Consider the integral

$$\oint_C dz \frac{\log^2{z}}{(1+z)^3}$$

where $C$ is a keyhole contour in the complex plane, about the positive real axis. This contour integral may be seen to vanish along the outer and inner circular contours about the origin, so the contour integral is simply equal to

$$\int_0^{\infty} dx \frac{\log^2{x}-(\log{x}+i 2 \pi)^2}{(1+x)^3} = -i 4 \pi \int_0^{\infty} dx \frac{\log{x}}{(1+x)^3}+4 \pi^2 \int_0^{\infty} dx \frac{1}{(1+x)^3}$$

By the residue theorem, the contour integral is also equal to $i 2 \pi$ times the residue at the pole $z=-1=e^{i \pi}$. In this case, with the triple pole, we have the residue being equal to

$$\frac12 \left [ \frac{d^2}{dz^2} \log^2{z}\right]_{z=e^{i \pi}} = 1-i \pi$$

Thus we have that

$$-i 4 \pi \int_0^{\infty} dx \frac{\log{x}}{(1+x)^3}+4 \pi^2 \frac12 = i 2 \pi + 2 \pi^2$$

which implies that

$$\int_0^{\infty} dx \frac{\log{x}}{(1+x)^3} = -\frac12$$

• Thanks! Is it a standard technique to increase the power of the logarithm when trying to solve such an integral? Or is it just one of many tricks from a bag that happens to work every now-and-then? – Clayton Aug 2 '13 at 12:45
• @Clayton: yes.
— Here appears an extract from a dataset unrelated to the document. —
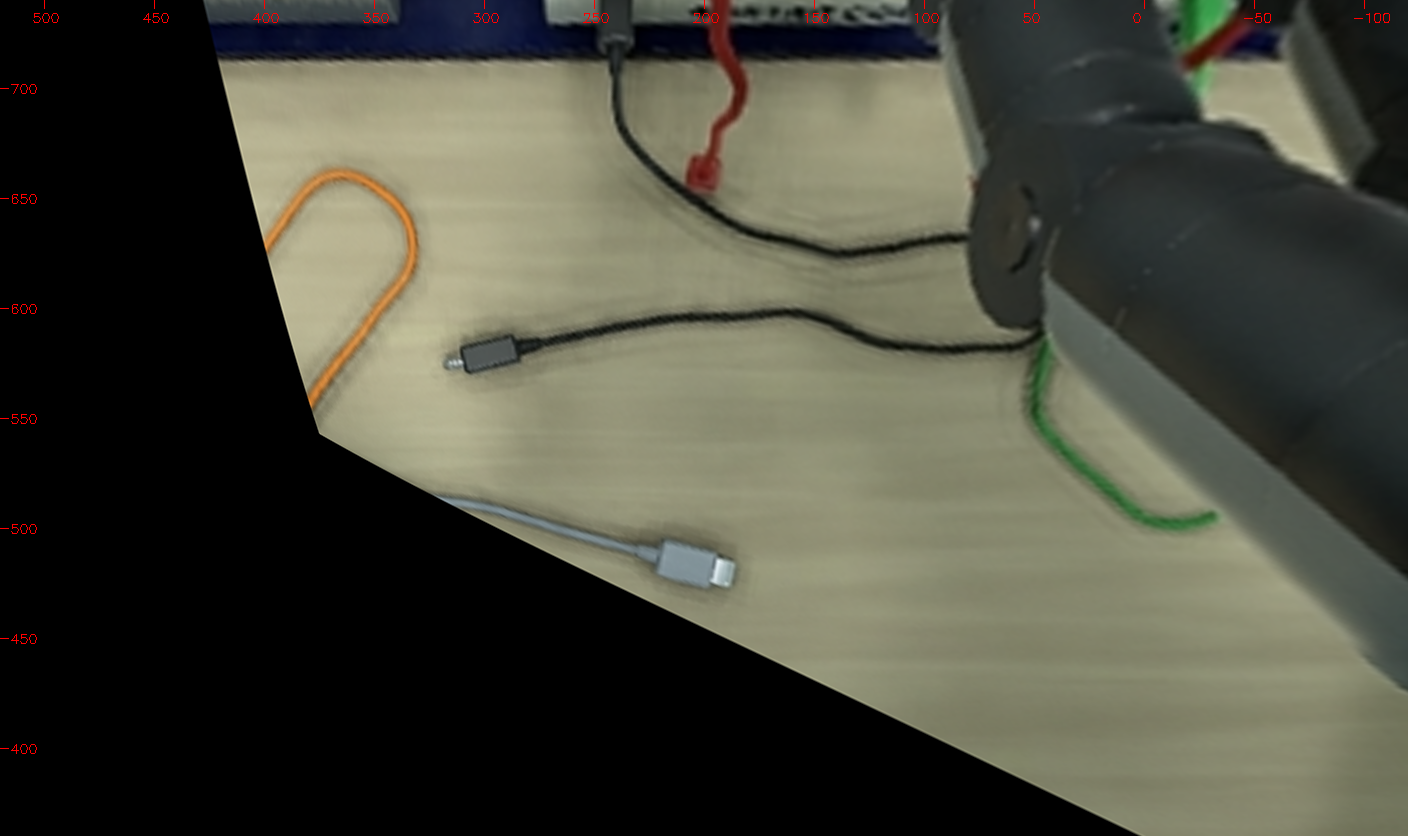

It's almost like the way we derive the derivative of a power, in that we lose the highest power of the log in evaluating the integral along both sides of the real axis. (Along the other side, you let $z=e^{i 2 \pi}$; this is crucial. – Ron Gordon Aug 2 '13 at 12:46
• Hi @RonGordon, if the poles were at +/- i, would integrating along just the upper semi-circle be just fine too? And, how did you compute the triple pole? Did you expand in Laurent series? Thanks, – User001 Oct 30 '15 at 0:38
• A solution that I am comparing my work with uses just a semi-circular contour, so it doesn't have the cancellation problem -- but I wonder whether the solution is incorrect, especially on its work along the negative real axis. Thanks @RonGordon – User001 Oct 30 '15 at 0:41
• @LebronJames: I think you can do it that way if you are careful in defining the branch of the log. – Ron Gordon Oct 30 '15 at 0:49

\begin{align} &\bbox[10px,#ffd]{\int_{0}^{\infty}{\ln\left(x\right) \over \left(1 + x\right)^{3}}\,{\rm d}x} = \int_{0}^{\pi/2} {\ln\left(\tan^{2}\left(x\right)\right) \over \left\lbrack 1 + \tan^{2}\left(x\right)\right\rbrack^{3} } \,2\tan\left(x\right)\sec^{2}\left(x\right)\,{\rm d}x \\[5mm] = &\ 4\int_{0}^{\pi/2} \ln\left(\tan\left(x\right)\right) \tan\left(x\right)\cos^{4}\left(x\right)\,{\rm d}x = 4\int_{0}^{\pi/2} \ln\left(\tan\left(x\right)\right) \sin\left(x\right)\cos^{3}\left(x\right)\,{\rm d}x \\[5mm] &\ 4\int_{0}^{\pi/2} \ln\left(\sin\left(x\right)\right) \sin\left(x\right)\cos^{3}\left(x\right)\,{\rm d}x - 4\int_{0}^{\pi/2} \ln\left(\cos\left(x\right)\right) \sin\left(x\right)\cos^{3}\left(x\right)\,{\rm d}x \\[5mm] = &\ 4\int_{0}^{1} x\left(1 - x^{2}\right)\ln\left(x\right)\,{\rm d}x + 4\int_{1}^{0}x^{3}\ln\left(x\right)\,{\rm d}x = 4\int_{0}^{1} \left(x - 2x^{3}\right)\ln\left(x\right)\,{\rm d}x \\[5mm] = &\ 4\lim_{n \to 0}{{\rm d} \over {\rm d}n} \int_{0}^{1} \left(x^{n + 1} - 2x^{n + 3}\right)\,{\rm d}x = 4\lim_{n \to 0}{{\rm d} \over {\rm d}n} \left({1 \over n + 2} - {2 \over n + 4}\right) \\[5mm] = &\ 4\lim_{n \to 0} \left\lbrack -\,{1 \over \left(n + 2\right)^{2}} + {2 \over \left(n + 4\right)^{2}} \right\rbrack = 4 \left(-\,{1 \over 4} + {1 \over 8}\right) = -\,{1 \over 2} \end{align}

• Thanks @RonGordon . I'll check it. – Felix Marin Aug 19 '13 at 16:17

This approach is not using residues method but I'd like to post the general solution.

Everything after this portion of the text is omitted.